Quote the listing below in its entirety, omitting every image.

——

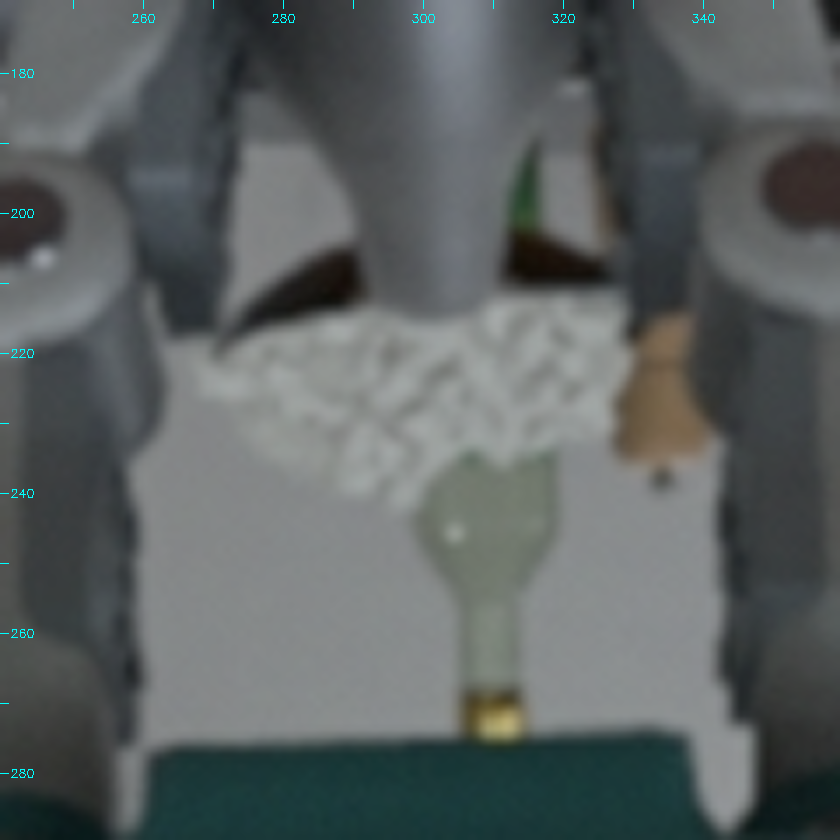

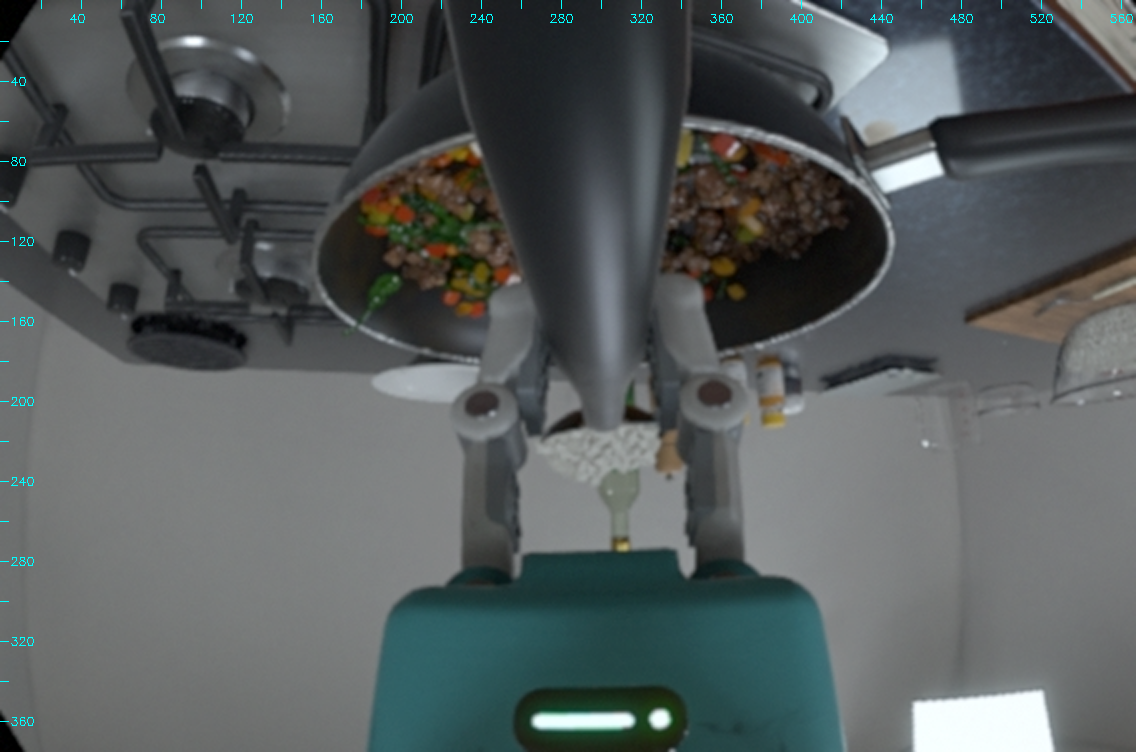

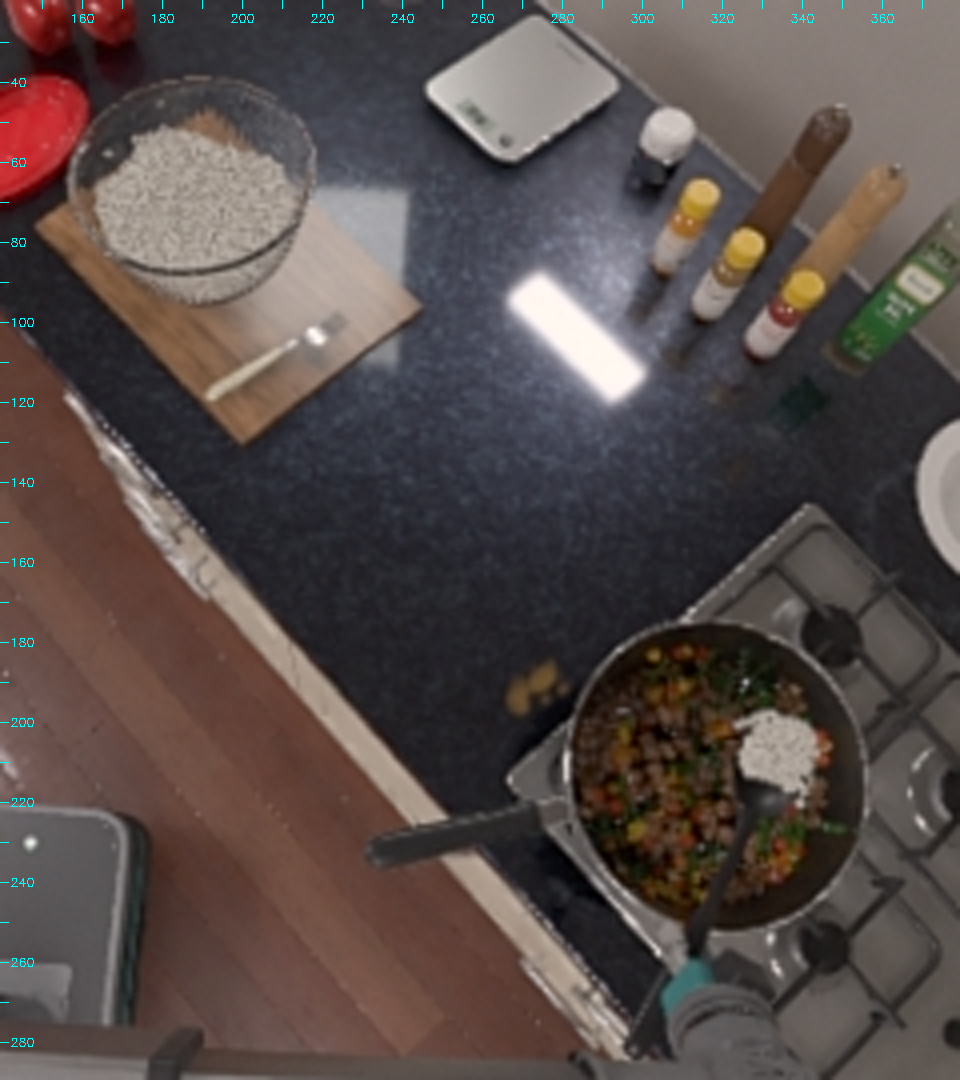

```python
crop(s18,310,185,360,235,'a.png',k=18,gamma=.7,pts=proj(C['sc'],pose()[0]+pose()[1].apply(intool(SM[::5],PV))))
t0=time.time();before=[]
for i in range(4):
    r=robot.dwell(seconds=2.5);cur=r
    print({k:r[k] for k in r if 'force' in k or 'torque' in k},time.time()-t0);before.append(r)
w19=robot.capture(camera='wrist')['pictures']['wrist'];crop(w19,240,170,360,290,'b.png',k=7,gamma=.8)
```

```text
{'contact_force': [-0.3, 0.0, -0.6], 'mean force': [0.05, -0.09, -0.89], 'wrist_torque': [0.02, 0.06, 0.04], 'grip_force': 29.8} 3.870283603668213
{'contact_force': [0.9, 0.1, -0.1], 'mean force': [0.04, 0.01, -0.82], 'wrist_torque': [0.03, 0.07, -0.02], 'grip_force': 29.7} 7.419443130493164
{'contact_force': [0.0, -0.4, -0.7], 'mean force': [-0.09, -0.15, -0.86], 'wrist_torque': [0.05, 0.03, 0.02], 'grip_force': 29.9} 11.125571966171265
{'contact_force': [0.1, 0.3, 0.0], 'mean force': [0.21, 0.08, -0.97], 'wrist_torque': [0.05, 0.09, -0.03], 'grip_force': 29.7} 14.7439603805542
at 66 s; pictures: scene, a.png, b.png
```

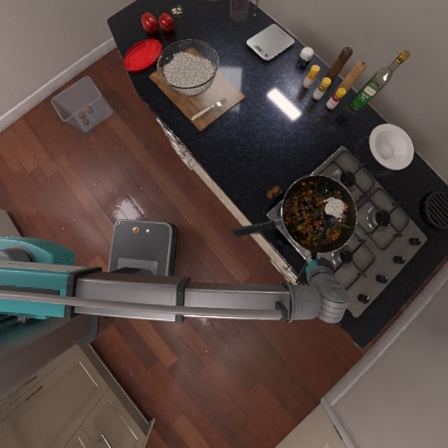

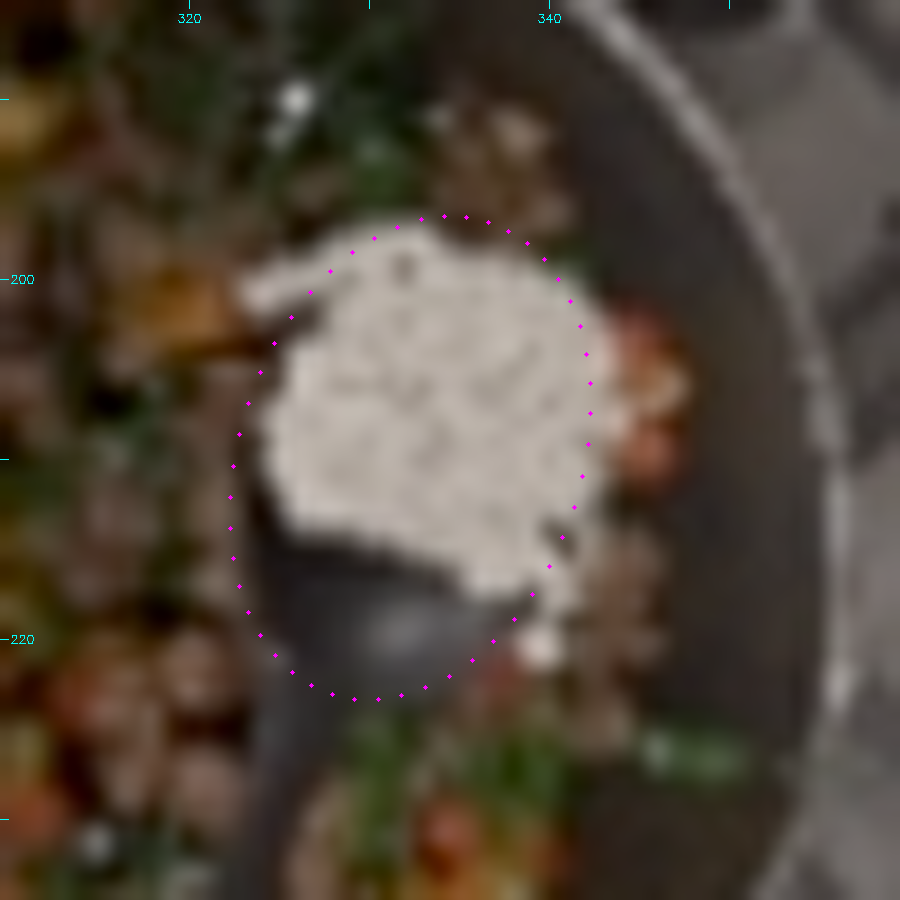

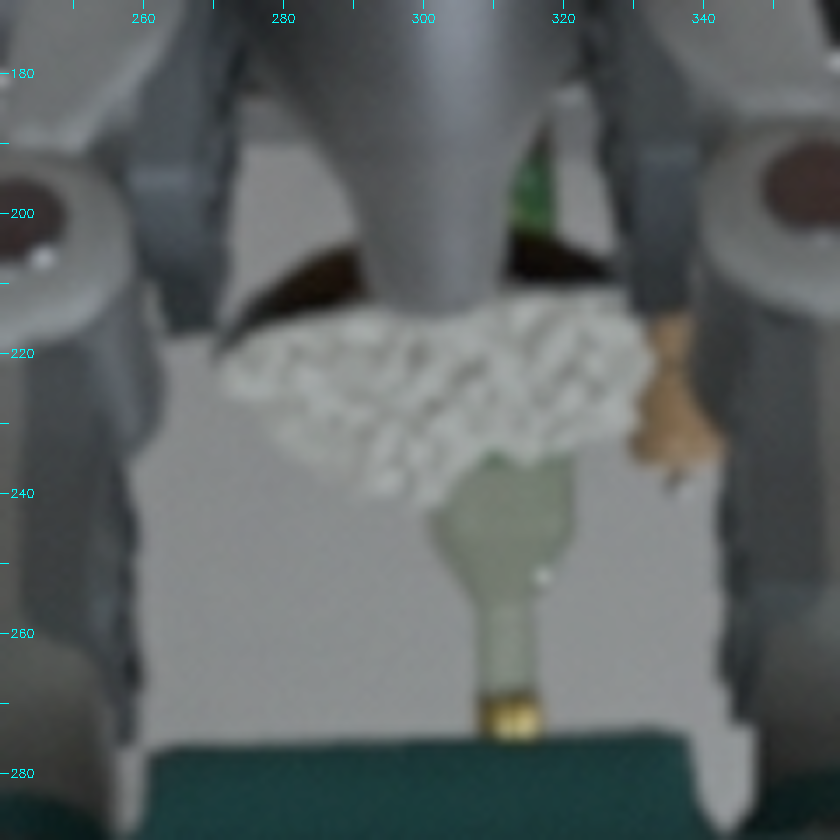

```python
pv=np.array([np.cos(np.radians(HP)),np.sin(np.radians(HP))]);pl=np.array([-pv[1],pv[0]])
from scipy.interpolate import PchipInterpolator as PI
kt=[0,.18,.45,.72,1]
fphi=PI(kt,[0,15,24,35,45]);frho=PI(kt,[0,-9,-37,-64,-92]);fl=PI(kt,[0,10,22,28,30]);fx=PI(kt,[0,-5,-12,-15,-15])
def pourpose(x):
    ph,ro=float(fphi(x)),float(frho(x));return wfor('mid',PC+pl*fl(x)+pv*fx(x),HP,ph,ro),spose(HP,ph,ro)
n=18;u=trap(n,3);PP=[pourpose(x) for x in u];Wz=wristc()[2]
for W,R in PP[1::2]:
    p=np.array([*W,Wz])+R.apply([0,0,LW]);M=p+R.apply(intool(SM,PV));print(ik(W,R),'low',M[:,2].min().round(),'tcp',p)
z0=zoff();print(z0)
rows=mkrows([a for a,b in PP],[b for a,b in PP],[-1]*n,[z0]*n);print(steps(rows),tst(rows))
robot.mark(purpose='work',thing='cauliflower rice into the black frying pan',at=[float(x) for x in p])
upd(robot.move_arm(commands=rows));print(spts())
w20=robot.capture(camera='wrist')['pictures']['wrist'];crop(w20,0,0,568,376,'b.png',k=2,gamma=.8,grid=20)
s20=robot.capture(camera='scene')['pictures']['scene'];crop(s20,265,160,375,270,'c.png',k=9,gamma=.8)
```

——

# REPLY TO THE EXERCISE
```python
crop(s18,310,185,360,235,'a.png',k=18,gamma=.7,pts=proj(C['sc'],pose()[0]+pose()[1].apply(intool(SM[::5],PV))))
t0=time.time();before=[]
for i in range(4):
    r=robot.dwell(seconds=2.5);cur=r
    print({k:r[k] for k in r if 'force' in k or 'torque' in k},time.time()-t0);before.append(r)
w19=robot.capture(camera='wrist')['pictures']['wrist'];crop(w19,240,170,360,290,'b.png',k=7,gamma=.8)
```

```text
{'contact_force': [-0.3, 0.0, -0.6], 'mean force': [0.05, -0.09, -0.89], 'wrist_torque': [0.02, 0.06, 0.04], 'grip_force': 29.8} 3.870283603668213
{'contact_force': [0.9, 0.1, -0.1], 'mean force': [0.04, 0.01, -0.82], 'wrist_torque': [0.03, 0.07, -0.02], 'grip_force': 29.7} 7.419443130493164
{'contact_force': [0.0, -0.4, -0.7], 'mean force': [-0.09, -0.15, -0.86], 'wrist_torque': [0.05, 0.03, 0.02], 'grip_force': 29.9} 11.125571966171265
{'contact_force': [0.1, 0.3, 0.0], 'mean force': [0.21, 0.08, -0.97], 'wrist_torque': [0.05, 0.09, -0.03], 'grip_force': 29.7} 14.7439603805542
at 66 s; pictures: scene, a.png, b.png
```




```python
pv=np.array([np.cos(np.radians(HP)),np.sin(np.radians(HP))]);pl=np.array([-pv[1],pv[0]])
from scipy.interpolate import PchipInterpolator as PI
kt=[0,.18,.45,.72,1]
fphi=PI(kt,[0,15,24,35,45]);frho=PI(kt,[0,-9,-37,-64,-92]);fl=PI(kt,[0,10,22,28,30]);fx=PI(kt,[0,-5,-12,-15,-15])
def pourpose(x):
    ph,ro=float(fphi(x)),float(frho(x));return wfor('mid',PC+pl*fl(x)+pv*fx(x),HP,ph,ro),spose(HP,ph,ro)
n=18;u=trap(n,3);PP=[pourpose(x) for x in u];Wz=wristc()[2]
for W,R in PP[1::2]:
    p=np.array([*W,Wz])+R.apply([0,0,LW]);M=p+R.apply(intool(SM,PV));print(ik(W,R),'low',M[:,2].min().round(),'tcp',p)
z0=zoff();print(z0)
rows=mkrows([a for a,b in PP],[b for a,b in PP],[-1]*n,[z0]*n);print(steps(rows),tst(rows))
robot.mark(purpose='work',thing='cauliflower rice into the black frying pan',at=[float(x) for x in p])
upd(robot.move_arm(commands=rows));print(spts())
w20=robot.capture(camera='wrist')['pictures']['wrist'];crop(w20,0,0,568,376,'b.png',k=2,gamma=.8,grid=20)
s20=robot.capture(camera='scene')['pictures']['scene'];crop(s20,265,160,375,270,'c.png',k=9,gamma=.8)
```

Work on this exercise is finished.